Communicate Your Feelings Effectively… In 2 Simple Sentences

When our feelings flare up, we tend to communicate our feelings in the least effective way: we blame, criticize, manipulate, or demand.  The problem feels like the OTHER person’s actions, which we view as “causing” our hurt or angry feelings.  In that moment, it seems like the only solution to our pain is for the other person to immediately stop, apologize and try to make up for the pain they caused or be punished because of it.

The problem with blaming, criticizing, manipulating or demanding, though, is that people typically react to these by defending their actions or feeling their own pain and counter-attacking.  This is exactly the opposite of what we are craving, and maybe increases our pain.  Plus – we may now have to address someone else’s pain when we are not even able to contain our own.

So – we up the ante by elaborating on our blame, criticism, manipulations and demands, which may provoke the other person to do the same… on and on we go.

How do we stop this painful cycle?  Or better yet – prevent it from happening at all?

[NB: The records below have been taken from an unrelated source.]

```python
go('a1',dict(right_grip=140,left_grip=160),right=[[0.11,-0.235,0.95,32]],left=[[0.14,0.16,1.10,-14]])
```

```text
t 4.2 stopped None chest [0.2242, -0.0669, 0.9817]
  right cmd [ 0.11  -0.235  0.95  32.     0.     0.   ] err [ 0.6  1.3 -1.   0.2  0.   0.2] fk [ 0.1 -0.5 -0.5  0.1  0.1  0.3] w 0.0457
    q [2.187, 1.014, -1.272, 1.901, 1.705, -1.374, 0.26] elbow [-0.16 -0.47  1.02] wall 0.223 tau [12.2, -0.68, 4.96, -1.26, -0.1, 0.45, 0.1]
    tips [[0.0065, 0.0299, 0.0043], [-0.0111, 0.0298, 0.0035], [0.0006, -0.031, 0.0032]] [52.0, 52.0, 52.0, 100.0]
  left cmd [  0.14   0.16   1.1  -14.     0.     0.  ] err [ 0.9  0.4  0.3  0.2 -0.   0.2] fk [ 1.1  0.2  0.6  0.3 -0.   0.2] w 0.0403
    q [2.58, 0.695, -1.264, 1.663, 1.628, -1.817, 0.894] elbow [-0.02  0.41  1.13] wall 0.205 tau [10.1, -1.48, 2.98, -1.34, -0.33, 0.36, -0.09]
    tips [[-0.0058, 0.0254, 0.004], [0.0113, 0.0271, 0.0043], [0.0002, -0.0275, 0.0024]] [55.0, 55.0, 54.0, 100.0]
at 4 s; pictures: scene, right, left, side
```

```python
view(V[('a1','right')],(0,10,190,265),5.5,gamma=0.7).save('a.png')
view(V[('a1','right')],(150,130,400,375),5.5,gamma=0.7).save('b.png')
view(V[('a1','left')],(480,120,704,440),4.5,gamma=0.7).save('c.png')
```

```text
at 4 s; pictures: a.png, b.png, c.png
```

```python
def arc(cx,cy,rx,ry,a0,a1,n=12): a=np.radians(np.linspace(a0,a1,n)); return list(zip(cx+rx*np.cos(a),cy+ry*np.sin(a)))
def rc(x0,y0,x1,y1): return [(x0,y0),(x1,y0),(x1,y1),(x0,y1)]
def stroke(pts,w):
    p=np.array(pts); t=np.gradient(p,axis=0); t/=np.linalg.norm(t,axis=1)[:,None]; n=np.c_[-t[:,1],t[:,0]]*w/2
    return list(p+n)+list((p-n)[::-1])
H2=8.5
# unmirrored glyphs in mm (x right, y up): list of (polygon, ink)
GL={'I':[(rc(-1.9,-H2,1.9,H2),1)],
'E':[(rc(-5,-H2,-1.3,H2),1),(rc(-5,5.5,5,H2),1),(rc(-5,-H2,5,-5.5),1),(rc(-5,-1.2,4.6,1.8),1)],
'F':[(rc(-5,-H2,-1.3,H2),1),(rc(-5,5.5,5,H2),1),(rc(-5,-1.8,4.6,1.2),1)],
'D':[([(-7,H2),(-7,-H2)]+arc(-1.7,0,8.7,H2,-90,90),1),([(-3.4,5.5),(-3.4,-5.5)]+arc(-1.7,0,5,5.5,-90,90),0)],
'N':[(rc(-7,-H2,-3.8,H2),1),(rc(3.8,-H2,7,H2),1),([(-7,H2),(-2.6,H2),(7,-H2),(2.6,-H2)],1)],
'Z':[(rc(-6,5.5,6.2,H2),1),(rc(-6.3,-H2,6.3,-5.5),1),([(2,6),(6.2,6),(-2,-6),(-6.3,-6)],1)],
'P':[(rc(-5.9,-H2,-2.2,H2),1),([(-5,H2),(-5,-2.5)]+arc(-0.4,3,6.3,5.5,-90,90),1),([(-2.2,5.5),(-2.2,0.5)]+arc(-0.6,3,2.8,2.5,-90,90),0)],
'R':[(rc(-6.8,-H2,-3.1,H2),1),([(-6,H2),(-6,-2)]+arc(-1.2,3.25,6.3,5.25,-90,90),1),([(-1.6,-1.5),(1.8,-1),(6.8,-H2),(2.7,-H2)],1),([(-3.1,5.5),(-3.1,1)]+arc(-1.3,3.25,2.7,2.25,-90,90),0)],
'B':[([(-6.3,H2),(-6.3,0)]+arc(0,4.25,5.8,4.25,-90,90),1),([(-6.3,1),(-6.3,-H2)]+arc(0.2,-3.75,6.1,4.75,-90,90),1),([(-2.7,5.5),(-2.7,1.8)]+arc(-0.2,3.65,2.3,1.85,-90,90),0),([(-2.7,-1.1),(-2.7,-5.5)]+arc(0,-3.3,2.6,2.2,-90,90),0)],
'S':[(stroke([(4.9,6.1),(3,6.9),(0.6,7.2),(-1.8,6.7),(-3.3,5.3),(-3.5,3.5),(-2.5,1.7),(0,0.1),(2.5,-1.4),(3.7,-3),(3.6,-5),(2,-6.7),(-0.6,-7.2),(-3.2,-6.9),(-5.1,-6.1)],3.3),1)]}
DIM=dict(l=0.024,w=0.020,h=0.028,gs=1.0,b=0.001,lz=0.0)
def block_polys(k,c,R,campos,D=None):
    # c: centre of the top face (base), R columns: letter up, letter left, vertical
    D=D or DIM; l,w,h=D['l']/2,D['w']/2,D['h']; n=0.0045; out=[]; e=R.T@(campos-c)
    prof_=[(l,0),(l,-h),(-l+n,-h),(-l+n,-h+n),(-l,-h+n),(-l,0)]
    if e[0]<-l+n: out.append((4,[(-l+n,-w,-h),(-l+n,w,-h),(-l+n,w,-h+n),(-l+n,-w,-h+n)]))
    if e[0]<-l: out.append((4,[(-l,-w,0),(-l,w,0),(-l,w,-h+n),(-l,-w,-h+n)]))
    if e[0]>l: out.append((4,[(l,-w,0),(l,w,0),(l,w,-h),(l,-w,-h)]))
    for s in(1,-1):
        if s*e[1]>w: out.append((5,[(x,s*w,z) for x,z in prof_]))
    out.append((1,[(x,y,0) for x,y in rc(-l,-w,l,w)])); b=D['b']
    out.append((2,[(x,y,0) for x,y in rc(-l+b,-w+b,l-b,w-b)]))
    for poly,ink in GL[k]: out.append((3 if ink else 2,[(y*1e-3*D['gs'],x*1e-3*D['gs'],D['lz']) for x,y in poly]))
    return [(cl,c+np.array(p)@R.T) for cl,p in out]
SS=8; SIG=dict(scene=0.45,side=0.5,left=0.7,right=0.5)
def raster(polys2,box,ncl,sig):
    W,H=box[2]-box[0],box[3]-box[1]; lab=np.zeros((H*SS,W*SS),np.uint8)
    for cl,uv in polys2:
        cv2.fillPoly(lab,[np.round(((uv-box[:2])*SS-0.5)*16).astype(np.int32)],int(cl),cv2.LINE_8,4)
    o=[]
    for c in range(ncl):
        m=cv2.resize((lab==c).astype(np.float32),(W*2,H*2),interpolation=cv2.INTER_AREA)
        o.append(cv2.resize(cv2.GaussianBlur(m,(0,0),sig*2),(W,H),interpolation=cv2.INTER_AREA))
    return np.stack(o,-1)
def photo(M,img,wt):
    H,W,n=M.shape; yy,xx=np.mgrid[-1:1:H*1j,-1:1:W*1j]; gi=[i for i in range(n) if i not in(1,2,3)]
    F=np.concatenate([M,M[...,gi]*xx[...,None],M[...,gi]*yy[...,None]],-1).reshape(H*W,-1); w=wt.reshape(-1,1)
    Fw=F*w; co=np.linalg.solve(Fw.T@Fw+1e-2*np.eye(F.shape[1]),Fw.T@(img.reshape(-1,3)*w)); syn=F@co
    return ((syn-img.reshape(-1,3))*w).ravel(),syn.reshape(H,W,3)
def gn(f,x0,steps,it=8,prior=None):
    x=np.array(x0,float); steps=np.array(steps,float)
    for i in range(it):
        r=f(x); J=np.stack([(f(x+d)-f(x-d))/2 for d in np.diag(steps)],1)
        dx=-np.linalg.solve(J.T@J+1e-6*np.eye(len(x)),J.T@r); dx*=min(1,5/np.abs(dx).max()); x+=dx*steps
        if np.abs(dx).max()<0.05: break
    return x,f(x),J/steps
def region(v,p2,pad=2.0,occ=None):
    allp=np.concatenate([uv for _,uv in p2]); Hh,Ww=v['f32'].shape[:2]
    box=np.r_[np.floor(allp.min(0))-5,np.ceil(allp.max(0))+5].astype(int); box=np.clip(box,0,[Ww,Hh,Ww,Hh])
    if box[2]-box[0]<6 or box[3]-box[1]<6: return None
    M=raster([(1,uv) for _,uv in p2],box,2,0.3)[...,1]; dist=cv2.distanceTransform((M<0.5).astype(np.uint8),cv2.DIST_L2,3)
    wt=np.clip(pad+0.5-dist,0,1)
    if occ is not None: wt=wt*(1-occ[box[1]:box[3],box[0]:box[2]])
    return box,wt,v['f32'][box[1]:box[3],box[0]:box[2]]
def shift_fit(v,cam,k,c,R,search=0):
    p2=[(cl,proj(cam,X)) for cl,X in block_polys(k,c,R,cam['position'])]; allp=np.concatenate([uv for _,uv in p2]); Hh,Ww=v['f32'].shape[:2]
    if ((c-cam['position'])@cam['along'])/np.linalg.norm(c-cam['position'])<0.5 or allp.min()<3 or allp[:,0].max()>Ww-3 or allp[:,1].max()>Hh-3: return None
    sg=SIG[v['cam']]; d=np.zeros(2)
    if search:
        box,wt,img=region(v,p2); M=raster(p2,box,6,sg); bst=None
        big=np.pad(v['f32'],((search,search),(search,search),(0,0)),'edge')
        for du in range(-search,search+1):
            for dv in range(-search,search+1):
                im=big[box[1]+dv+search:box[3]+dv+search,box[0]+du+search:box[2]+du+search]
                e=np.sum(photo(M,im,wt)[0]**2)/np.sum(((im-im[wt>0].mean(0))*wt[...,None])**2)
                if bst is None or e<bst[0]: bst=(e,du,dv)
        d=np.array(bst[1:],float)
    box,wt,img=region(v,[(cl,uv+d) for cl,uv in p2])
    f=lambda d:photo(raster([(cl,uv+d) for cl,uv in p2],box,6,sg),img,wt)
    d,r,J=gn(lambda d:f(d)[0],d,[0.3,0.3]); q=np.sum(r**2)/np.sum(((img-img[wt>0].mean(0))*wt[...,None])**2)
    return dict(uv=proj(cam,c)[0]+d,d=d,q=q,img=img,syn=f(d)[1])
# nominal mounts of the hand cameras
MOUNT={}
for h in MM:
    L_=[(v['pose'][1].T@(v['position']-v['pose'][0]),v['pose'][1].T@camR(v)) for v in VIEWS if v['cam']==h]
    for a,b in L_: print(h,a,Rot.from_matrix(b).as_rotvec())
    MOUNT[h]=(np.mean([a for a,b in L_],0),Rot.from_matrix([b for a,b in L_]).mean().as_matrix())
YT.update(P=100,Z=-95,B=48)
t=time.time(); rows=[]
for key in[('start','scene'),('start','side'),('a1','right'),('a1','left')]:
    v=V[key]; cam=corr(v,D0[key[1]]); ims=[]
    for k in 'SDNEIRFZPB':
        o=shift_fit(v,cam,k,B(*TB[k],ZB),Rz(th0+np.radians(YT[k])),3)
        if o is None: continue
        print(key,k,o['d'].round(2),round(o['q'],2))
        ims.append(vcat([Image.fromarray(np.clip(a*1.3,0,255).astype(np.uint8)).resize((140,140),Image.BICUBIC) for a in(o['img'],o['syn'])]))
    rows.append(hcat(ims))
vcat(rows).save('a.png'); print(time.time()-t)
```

Here is a simple two-sentence template that you can use when you get triggered (based on the book Nonviolent Communication: A Language of Life):

When {observable event} happened, I felt {feeling} because I need/value {underlying need that felt unmet or value that felt jeopardized}.  Would you be willing to {specific request that person could do} in the future?

The “observable event” should be something objectively observable, rather than an interpretation (e.g., “you rolled your eyes” NOT “you dismissed me”). Remember that you don’t want to get bogged down in whether your interpretation of the other person’s actions was correct.  This can derail your efforts to get a good response.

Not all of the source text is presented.